On Friday, February 12, former President Donald Trump’s attorneys took to the Senate floor to rebuff Democrat claims that he had incited what his political enemies have described as an insurrection on January 6 in Washington DC. The defense made its case – and did so effectively – in less than three hours. Indeed, the charge against Trump was so weak that the 16 hours allotted to the defense was entirely unnecessary. No punches were pulled as impeachment managers and Democrat senators were presented a record of their own hypocrisy and deceit in their dealings with the president they so despised.
Perhaps knowing that the facts simply were not on their side, the House impeachment managers had, time and again, returned to the subject of the 45th president’s language. It was as if they had hoped to persuade a sufficient number of senators to ignore the absence of such trifles as witness testimony and factual evidence and instead convict Trump because it was safe to assume that he had wanted to incite a violent confrontation with Congress.
A Lesson in Words and Context
Specifically, Democrats have focused on the former president telling his supporters on January 6 that they would have to “fight like hell” to save their country. In the same speech, Trump said, at one point: “And you have to get your people to fight.” The impeachment managers presented that quote out of context – deliberately, of course – to imply that the president had been instructing those in the crowd to encourage each other to literally, physically fight. Trump’s attorneys played a video clip of that part of the speech: “And you have to get your people to fight. And if they don’t fight, we have to primary the hell out of the ones that don’t fight.”
Clearly, then – and beyond any question – Trump was referring to elected senators and representatives. Those were the people that must be encouraged to fight and should be replaced if they would not do so.
The prosecution had to endure a lengthy video montage of numerous prominent Democrats – Nancy Pelosi, Chuck Schumer, Elizabeth Warren, and Kamala Harris among them, but alongside many more – using similar language, specifically word such as “fight,” “fighting,” and “battle.”
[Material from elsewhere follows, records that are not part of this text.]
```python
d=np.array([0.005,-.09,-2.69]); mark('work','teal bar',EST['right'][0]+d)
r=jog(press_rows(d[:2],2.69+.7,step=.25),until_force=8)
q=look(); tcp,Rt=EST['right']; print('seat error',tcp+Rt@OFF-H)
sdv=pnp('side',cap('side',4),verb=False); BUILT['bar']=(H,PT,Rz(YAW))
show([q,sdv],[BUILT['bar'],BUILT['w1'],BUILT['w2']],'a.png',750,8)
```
The point being, of course, that this is typical political rhetoric. No sane person believes that when a politician tells his or her supporters to “fight,” that the intention is to stir them to violence. The shaming by video did not end there, though. Senator Tim Kaine and Representative Joaquin Castro, both Democrats (and Castro is one of the impeachment managers) were both featured in the montage, talking about fighting “in the streets,” which, one could argue, is a much more unambiguous call for political violence. But it got even more embarrassing for Democrats – or would have if they had any sense of self-awareness.
A number of the video clips presented featured various Democrats speaking very directly about physical violence against or confrontation with then-President Donald Trump himself and members of his administration. Still more clips featured some of the former president’s most vocal critics either encouraging or at least condoning some level of civil unrest.
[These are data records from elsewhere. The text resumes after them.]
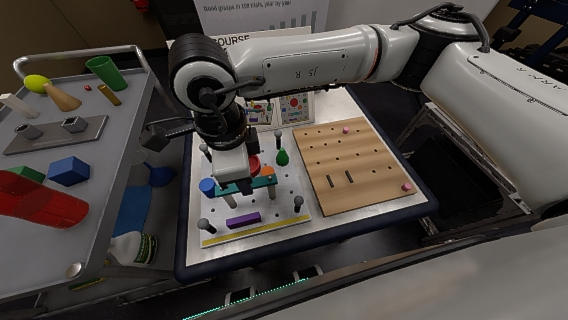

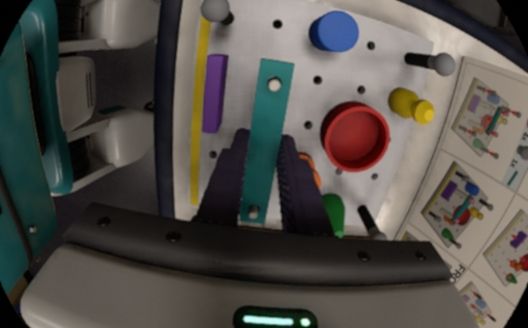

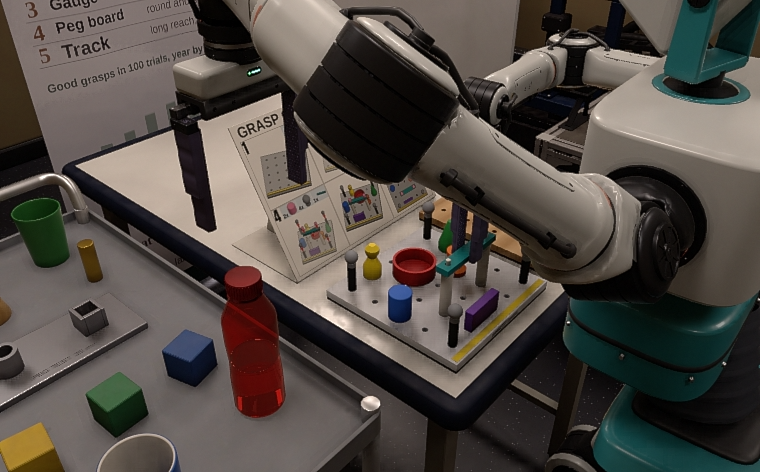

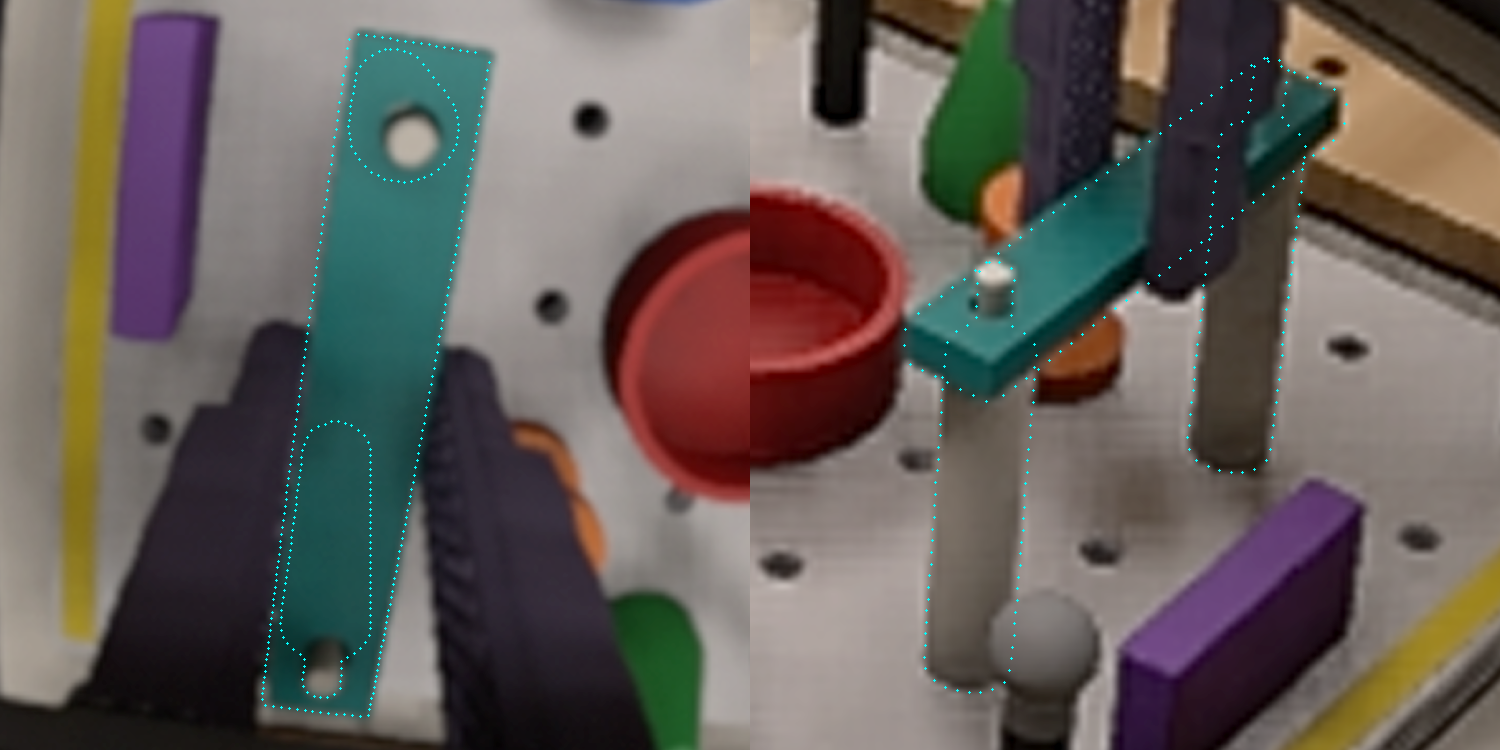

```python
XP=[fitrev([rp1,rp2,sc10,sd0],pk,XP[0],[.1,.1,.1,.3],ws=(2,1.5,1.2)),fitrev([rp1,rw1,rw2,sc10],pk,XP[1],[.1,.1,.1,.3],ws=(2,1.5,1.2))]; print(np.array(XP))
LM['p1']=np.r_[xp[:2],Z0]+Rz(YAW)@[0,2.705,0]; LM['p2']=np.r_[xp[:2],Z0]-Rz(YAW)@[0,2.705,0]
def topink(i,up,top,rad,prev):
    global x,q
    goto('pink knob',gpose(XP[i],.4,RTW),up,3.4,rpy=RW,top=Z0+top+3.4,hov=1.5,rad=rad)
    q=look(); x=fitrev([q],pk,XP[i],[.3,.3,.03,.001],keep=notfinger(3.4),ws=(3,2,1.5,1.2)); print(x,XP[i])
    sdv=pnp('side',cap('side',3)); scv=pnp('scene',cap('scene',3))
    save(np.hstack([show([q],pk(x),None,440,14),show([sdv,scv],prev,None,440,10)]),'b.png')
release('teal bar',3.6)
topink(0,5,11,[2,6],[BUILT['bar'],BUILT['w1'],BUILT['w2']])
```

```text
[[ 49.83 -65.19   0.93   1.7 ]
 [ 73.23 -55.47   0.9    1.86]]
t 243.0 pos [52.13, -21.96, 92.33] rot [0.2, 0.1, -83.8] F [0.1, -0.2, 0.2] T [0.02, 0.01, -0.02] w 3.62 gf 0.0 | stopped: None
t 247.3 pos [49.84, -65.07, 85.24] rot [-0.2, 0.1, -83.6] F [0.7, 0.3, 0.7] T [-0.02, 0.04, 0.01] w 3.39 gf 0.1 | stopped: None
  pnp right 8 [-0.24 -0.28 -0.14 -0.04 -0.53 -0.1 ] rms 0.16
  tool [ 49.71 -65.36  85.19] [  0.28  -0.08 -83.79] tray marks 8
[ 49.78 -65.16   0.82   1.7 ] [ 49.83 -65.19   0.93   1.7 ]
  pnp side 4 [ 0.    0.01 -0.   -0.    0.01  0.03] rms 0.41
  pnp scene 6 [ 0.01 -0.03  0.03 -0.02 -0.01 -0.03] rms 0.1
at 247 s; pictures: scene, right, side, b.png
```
Among those clips was Kamala Harris, enthusiastically explaining that the 2020 riots by left-wing extremist groups were not going to stop even after the election. In another, Nancy Pelosi said: “I just don’t even know why there aren’t uprisings all over the country – and maybe there will be… ” In yet another, CNN host Chris Cuomo demands: “Show me where it says protests are supposed to be polite and peaceful.” Then, of course, there was the video of Chuck Schumer directly threatening Supreme Court Justices.
Can it fairly be argued that none of the Democrat politicians featured in this video presentation deserved to be judged on words taken out of context? Of course, it can – but the same applies to Donald Trump.
An Ill-Conceived Effort
The defense made the point – perhaps belabored it – that Democrats have spent the past four years demanding, or, at the very least, implying, that physical violence and civil unrest is justified, to change political outcomes. To convict Trump for allegedly doing the same is quite beyond the pale.
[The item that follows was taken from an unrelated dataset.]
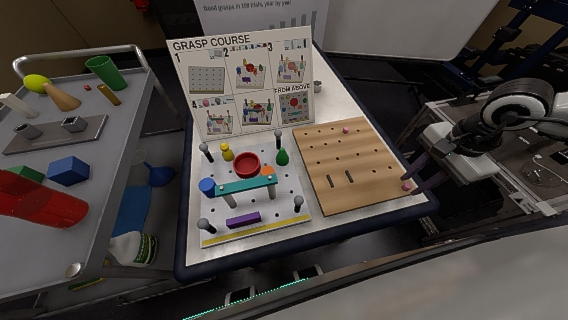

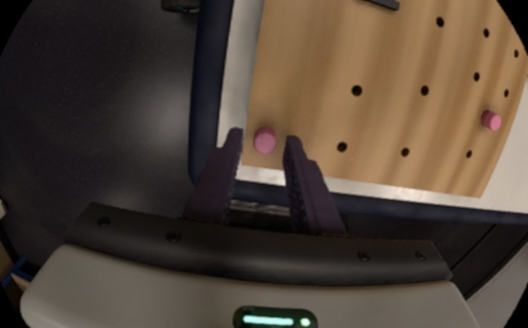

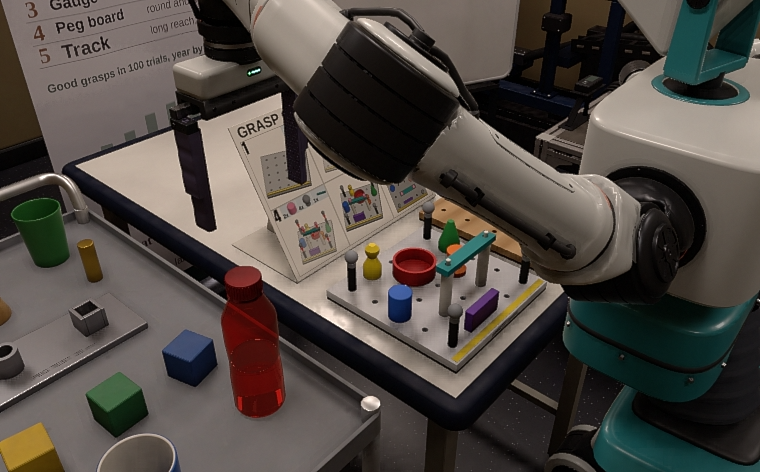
Without a doubt, the defense’s presentation was an unmitigated shaming of Trump’s enemies, using their own words. Perhaps the one element missing, as law professor Alan Dershowitz pointed out, was a constitutional appeal to the senators: firstly, that they lack jurisdiction to convict a private citizen and, secondly, that the First Amendment protects Trump’s January 6 speech.
Then again, perhaps whatever shortcomings existed in the defense are moot. Barring some astounding turn of events, Democrats will not have the votes necessary to convict Trump, and so the entire exercise was a pointless one, except for its usefulness as a fundraising tool. Maybe future Congresses will remember that ill-conceived and falsely-premised impeachments born out of personal and political animus serve no constructive purpose for the country and are doomed to fail.